Лейв СиятельныйСтремительно проведённое расследование показало, что завистники, которых в замке имелось преизрядное количество и которым весьма не нравилось, что его наложница обладает таким на него влиянием, к этому покушению непричастны. Это выяснилось довольно точно. Собственно, дело было сработано так топорно, что хвосты-зацепки были видны буквально отовсюду. И поиски виновного не потребовали много времени: Лиафа — бывшая, давняя любовница, почему-то предпочитавшая обитать под одной с ним крышей. Хотя, почему это почему-то? То, что она до сих пор надеется вернуть их отношения, было понятно даже Лейву, хотя знатоком женской души он себя не считал, да и не был. Однако же, до сих пор до устранения соперниц она не опускалась, хотя он не впервые притаскивает из гарема понравившуюся наложницу, более того, две из них так и продолжают обитать на территории поместья, теперь уже в качестве матерей его детей. Что же изменилось теперь?
Он не собирался спускать этот поступок своей бывшей возлюбленной, хотя с Шерил на этот раз всё обошлось, а жизни людей у кхонов ценились не особенно, но и рубить с плеча было не в его характере. Нужен был разговор. Для начала. И Лейв потребовал пригласить к себе виновницу.
Сопровождавший женщину слуга, по обычаю, остался за дверями, а сама она зашла в парадный, предназначенный для официальных встреч кабинет. Вошла, да не та. Лейв поднял взгляд от бумажки, которую гипнотизировал уже добрых пять минут, не в силах понять смысл того, что там написано (уволить управителя, если не научится составлять удобочитаемые отчёты) и непонимающе уставился на выпрямившуюся во весь свой рост престарелую даму.

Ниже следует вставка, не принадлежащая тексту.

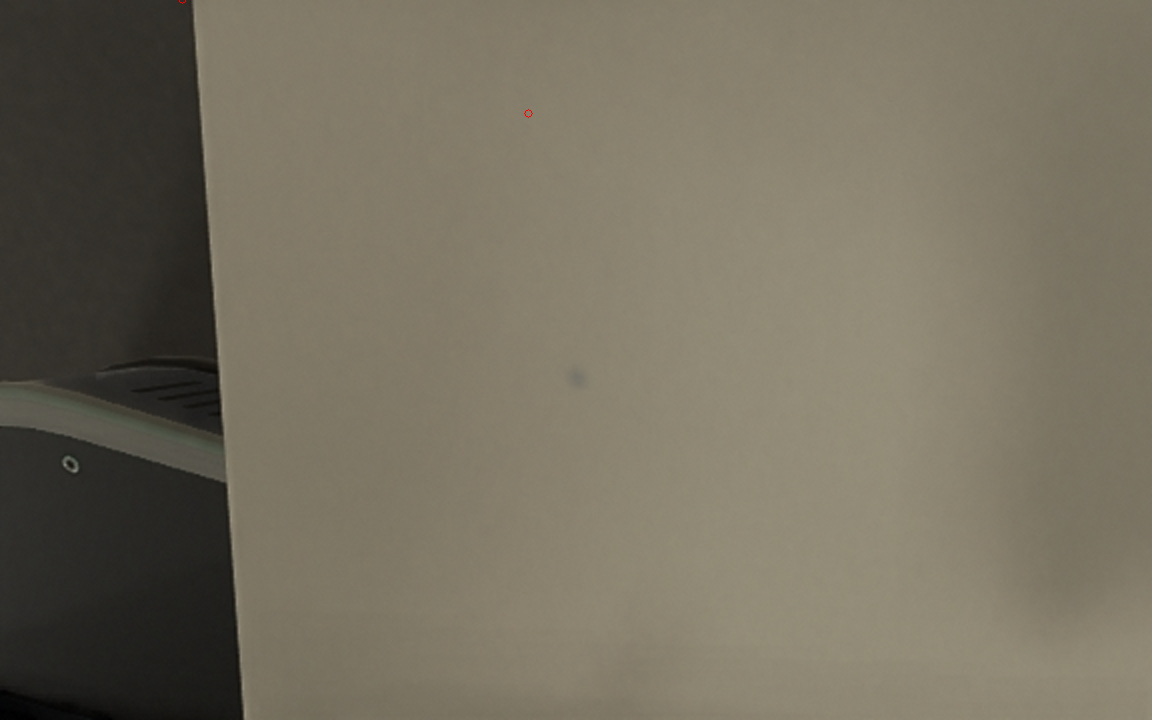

— Светлого дня, госпожа Алида, — он поспешно поднялся — это была не та кхона, к которой можно было проявлять неуважение. — Что привело вас?..
— Моя дочь, — сказала, как отрезала та, не желая ходить вокруг да около. — И глупость ею совершённая.
— Глупость? — голос Лейва стал мягким и вкрадчивым (и надо же ему было запамятовать, чья именно Лиафа дочь!). — Больше на преступление похоже.